34. Chlorine: Withdrawing yet Ortho-Para Directing

• Reason: Chlorine has two opposing effects:

1. -I effect (Inductive): Withdraws electrons, deactivating the ring.

2. +R effect (Resonance): Donates a lone pair to the ring, increasing electron density
specifically at ortho and para positions.

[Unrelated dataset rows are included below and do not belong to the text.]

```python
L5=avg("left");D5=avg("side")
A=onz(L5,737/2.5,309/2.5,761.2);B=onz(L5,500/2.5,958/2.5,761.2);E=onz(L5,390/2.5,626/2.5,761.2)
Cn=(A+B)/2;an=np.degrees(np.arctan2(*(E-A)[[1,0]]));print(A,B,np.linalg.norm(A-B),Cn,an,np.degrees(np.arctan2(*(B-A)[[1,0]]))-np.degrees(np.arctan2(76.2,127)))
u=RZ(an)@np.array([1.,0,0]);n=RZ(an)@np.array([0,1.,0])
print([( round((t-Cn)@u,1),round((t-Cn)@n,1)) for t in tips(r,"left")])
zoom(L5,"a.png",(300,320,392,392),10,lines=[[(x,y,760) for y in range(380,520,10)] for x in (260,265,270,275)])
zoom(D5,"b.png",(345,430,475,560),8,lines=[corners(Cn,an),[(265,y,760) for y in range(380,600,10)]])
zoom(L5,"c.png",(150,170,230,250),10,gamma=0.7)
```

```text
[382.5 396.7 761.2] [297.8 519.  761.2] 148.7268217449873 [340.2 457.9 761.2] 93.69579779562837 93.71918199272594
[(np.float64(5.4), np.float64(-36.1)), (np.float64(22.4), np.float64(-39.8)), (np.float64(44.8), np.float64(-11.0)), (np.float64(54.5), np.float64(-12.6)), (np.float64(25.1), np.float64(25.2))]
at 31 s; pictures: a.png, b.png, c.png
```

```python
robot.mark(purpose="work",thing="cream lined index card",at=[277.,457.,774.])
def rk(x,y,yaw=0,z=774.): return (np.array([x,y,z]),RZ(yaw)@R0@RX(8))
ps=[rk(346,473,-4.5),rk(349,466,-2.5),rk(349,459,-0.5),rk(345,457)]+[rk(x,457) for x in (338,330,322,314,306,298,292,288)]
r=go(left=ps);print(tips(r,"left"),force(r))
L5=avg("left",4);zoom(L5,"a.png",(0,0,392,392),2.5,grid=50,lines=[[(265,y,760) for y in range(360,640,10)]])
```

The resonance effect determines the
direction, while the inductive effect determines the reactivity.

35. Faster $S_N2$ Reaction

1. $C_6H_{11}CH_2Cl$ (Cyclohexylmethyl chloride): It is a $1^\circ$ halide, while the other is a

$2^\circ$ halide. $S_N2$ prefers $1^\circ$ due to less steric hindrance.

2. $CH_3CH_2CH_2CH_2I$: $I^-$ is a better leaving group than $Cl^-$.

36. Reactivity Prediction

• (a) $S_N1$: $3^\circ > 2^\circ > 1^\circ$ | $S_N2$: $1^\circ > 2^\circ > 3^\circ$.

• (b) $S_N1$: Reactivity increases with the number of phenyl groups because the resulting
carbocations are stabilized by more resonance.

37. $S_N2$ Arrangement (Increasing Order)

1. 2-Bromo-2-methylbutane ($3^\circ$) < 2-Bromopentane ($2^\circ$) < 1-Bromopentane

($1^\circ$).

2. 2-Bromo-2-methylbutane ($3^\circ$) < 2-Bromo-3-methylbutane ($2^\circ$) < 1-Bromo-3-

methylbutane ($1^\circ$).

3. 1-Bromo-2,2-dimethylpropane < 1-Bromo-2-methylbutane < 1-Bromo-3-methylbutane < 1-

Bromobutane.

(Note: For $1^\circ$ halides, reactivity decreases as branching near the chiral center increases).